Ogo Seiji, Kabe Ryota, Hayashi Hideki, Harada Ryosuke, Fukuzumi Shunichi
Center for Future Chemistry, Kyushu University, Nishi-ku, Fukuoka, 819-0395, Japan.
Dalton Trans. 2006 Oct 21(39):4657-63. doi: 10.1039/b607993h. Epub 2006 Aug 16.
Ruthenium aqua complexes (eta(6)-C(6)Me(6))Ru(II)(L)(OH(2)) {L = bpy (1) and 4,4'-OMe-bpy (2), bpy = 2,2'-bipyridine, 4,4'-OMe-bpy = 4,4'-dimethoxy-2,2'-bipyridine} and iridium aqua complexes Cp*Ir(III)(L)(OH(2)) {Cp* = eta(5)-C(5)Me(5), L = bpy (5) and 4,4'-OMe-bpy (6)} act as catalysts for hydrogenation of CO(2) into HCOOH at pH 3.0 in H(2)O. The active hydride catalysts cannot be observed in the hydrogenation of CO(2) with the ruthenium complexes, whereas the active hydride catalysts, Cp*Ir(III)(L)(H) {L = bpy (7) and 4,4'-OMe-bpy (8)}, have successfully been isolated after the hydrogenation of CO(2) with the iridium complexes. The key to the success of the isolation of the active hydride catalysts is the change in the rate-determining step in the catalytic hydrogenation of CO(2) from the formation of the active hydride catalysts, (eta(6)-C(6)Me(6))Ru(II)(L)(H), to the reactions of Cp*Ir(III)(L)(H) with CO(2), as indicated by the kinetic studies.

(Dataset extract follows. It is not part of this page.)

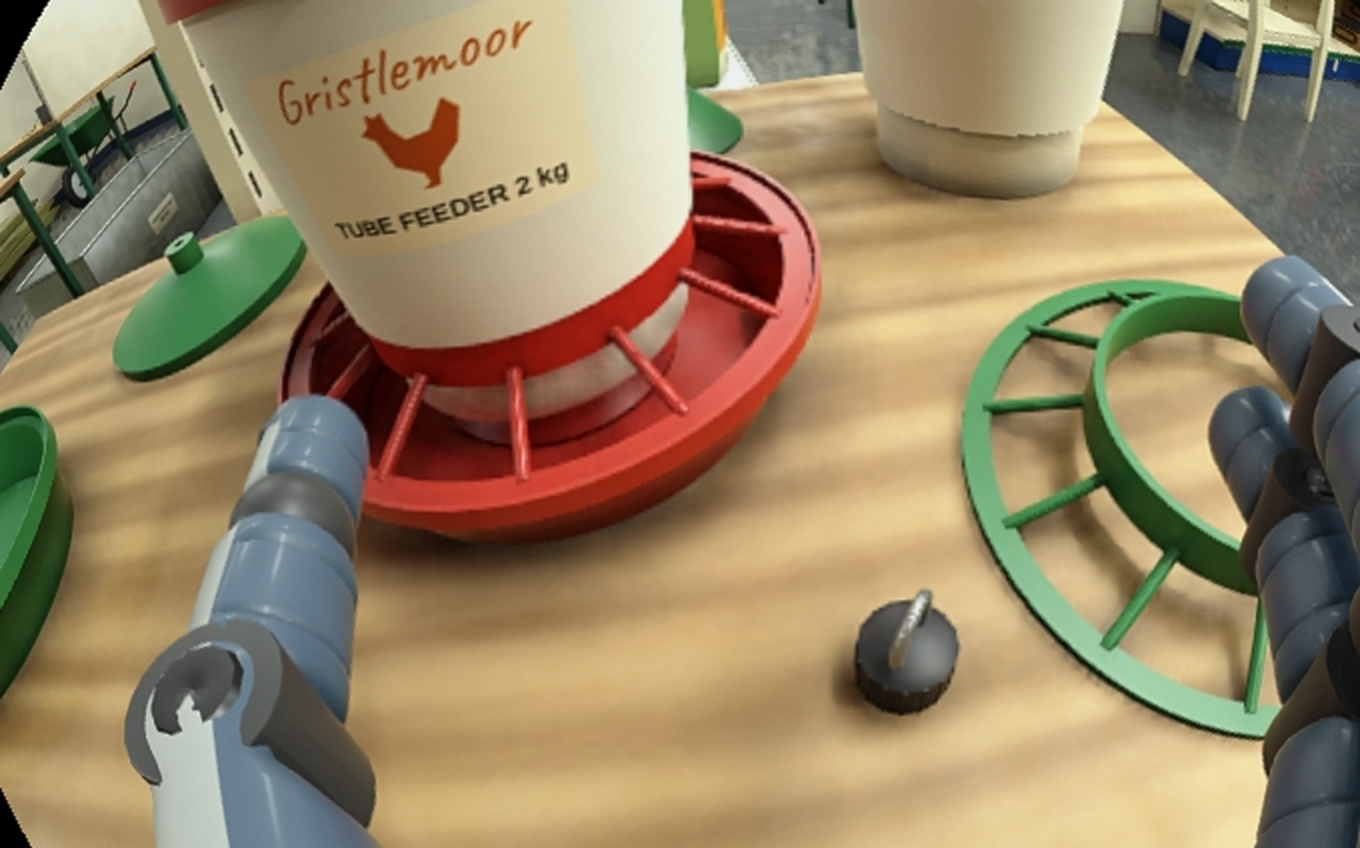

钌水配合物[(η⁶-C₆Me₆)Ru(II)(L)(OH₂)]²⁺ {L = 联吡啶(bpy, 1)和4,4'-二甲氧基联吡啶(4,4'-OMe-bpy, 2),bpy = 2,2'-联吡啶,4,4'-OMe-bpy = 4,4'-二甲氧基-2,2'-联吡啶}以及铱水配合物[CpIr(III)(L)(OH₂)]²⁺ {Cp = η⁵-C₅Me₅,L = bpy (5)和4,4'-OMe-bpy (6)}在pH为3.0的水中作为将CO₂氢化为HCOOH的催化剂。在用钌配合物催化CO₂氢化反应中无法观察到活性氢化物催化剂,而在用铱配合物催化CO₂氢化反应后成功分离出了活性氢化物催化剂[CpIr(III)(L)(H)]⁺ {L = bpy (7)和4,4'-OMe-bpy (8)}。动力学研究表明,成功分离活性氢化物催化剂的关键在于催化氢化CO₂的速率决定步骤从活性氢化物催化剂[(η⁶-C₆Me₆)Ru(II)(L)(H)]⁺的形成转变为[CpIr(III)(L)(H)]⁺与CO₂的反应。